(profile) Spy chief nominee veteran diplomat with expertise in N.K., U.S. affairs

SEOUL, National Security Adviser Cho Tae-yong, who has been tapped as director of the National Intelligence Service, is a veteran diplomat also known as a balanced strategist in the field of security.

Born in Seoul, Cho, 67, graduated from Seoul National University in 1979 and joined the foreign ministry after passing the state foreign service exam in 1980.

His career has primarily focused on U.S. affairs and North Korea's denuclearization.

Cho became the first chief of the ministry's North Korean Nuclear Affairs Bureau in 2004 and served as the country's deputy chief of the six-party talks on the North's nuclear program when a landmark denuclearization deal was struck on Sept. 19, 2005.

In 2013, Cho became Seoul's top nuclear envoy.

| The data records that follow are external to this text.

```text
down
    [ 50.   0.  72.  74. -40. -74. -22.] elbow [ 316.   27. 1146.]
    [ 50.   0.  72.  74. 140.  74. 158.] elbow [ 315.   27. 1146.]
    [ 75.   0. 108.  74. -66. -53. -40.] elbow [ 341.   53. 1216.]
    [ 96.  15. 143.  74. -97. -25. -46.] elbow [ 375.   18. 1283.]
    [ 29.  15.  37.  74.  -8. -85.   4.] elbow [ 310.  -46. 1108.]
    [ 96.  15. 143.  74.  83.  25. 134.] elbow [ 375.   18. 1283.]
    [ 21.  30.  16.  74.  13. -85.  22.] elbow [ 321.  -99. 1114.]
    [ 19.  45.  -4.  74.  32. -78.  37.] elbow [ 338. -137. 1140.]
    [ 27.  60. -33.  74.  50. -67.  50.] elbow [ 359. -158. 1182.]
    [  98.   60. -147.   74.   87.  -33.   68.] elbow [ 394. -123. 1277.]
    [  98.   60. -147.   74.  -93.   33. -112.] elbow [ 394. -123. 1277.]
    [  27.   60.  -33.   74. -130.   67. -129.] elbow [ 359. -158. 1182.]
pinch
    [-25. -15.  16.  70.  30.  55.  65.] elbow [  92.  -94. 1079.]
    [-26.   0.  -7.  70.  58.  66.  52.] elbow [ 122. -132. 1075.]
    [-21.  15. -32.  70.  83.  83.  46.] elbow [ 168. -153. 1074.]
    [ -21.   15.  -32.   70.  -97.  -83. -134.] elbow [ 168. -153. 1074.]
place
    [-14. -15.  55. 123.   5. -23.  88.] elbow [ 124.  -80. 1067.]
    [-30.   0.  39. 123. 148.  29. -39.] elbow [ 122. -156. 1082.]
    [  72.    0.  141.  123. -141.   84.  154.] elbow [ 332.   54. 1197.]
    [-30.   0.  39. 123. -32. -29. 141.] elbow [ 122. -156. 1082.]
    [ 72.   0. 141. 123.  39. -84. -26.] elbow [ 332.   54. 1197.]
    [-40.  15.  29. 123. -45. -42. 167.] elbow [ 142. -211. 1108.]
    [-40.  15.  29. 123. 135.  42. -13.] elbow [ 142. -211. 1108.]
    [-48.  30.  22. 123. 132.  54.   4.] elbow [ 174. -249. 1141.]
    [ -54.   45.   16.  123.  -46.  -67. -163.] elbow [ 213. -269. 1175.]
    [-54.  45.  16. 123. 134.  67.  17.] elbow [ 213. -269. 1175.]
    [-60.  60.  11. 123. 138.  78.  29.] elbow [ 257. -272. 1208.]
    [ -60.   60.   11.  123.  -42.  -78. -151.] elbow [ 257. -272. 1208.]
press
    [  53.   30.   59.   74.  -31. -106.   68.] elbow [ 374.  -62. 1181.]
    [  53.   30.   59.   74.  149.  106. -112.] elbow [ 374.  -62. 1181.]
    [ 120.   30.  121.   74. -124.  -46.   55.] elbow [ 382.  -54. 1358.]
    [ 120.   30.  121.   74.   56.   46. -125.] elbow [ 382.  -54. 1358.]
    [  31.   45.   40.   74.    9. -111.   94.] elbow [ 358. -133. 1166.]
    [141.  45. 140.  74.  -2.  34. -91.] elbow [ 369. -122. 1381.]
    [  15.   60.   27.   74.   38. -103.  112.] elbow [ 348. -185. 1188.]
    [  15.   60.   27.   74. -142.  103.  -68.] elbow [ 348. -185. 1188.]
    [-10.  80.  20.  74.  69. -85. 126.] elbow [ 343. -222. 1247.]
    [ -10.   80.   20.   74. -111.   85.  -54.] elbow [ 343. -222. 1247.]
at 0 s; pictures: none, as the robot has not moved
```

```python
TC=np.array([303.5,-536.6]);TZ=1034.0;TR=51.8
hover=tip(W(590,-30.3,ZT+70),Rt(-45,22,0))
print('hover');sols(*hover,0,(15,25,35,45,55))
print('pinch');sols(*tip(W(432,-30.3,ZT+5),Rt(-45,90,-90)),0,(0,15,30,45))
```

In 2014, he became the first vice foreign minister in the Park Geun-hye administration and served as the first deputy chief of the presidential National Security Office the following year.

Cho's career also spans the National Assembly. In 2020, he was elected as a lawmaker for a proportional representation seat of the then opposition Future Korea Party, which was later merged with what is now the ruling People Power Party.

Cho was named South Korea's ambassador to the U.S. in June 2022 by President Yoon Suk Yeol and was subsequently named the national security adviser in March this year ahead of Yoon's state visit to the U.S.

Cho is widely considered a security expert who has extensive experience in both U.S. and North Korean affairs.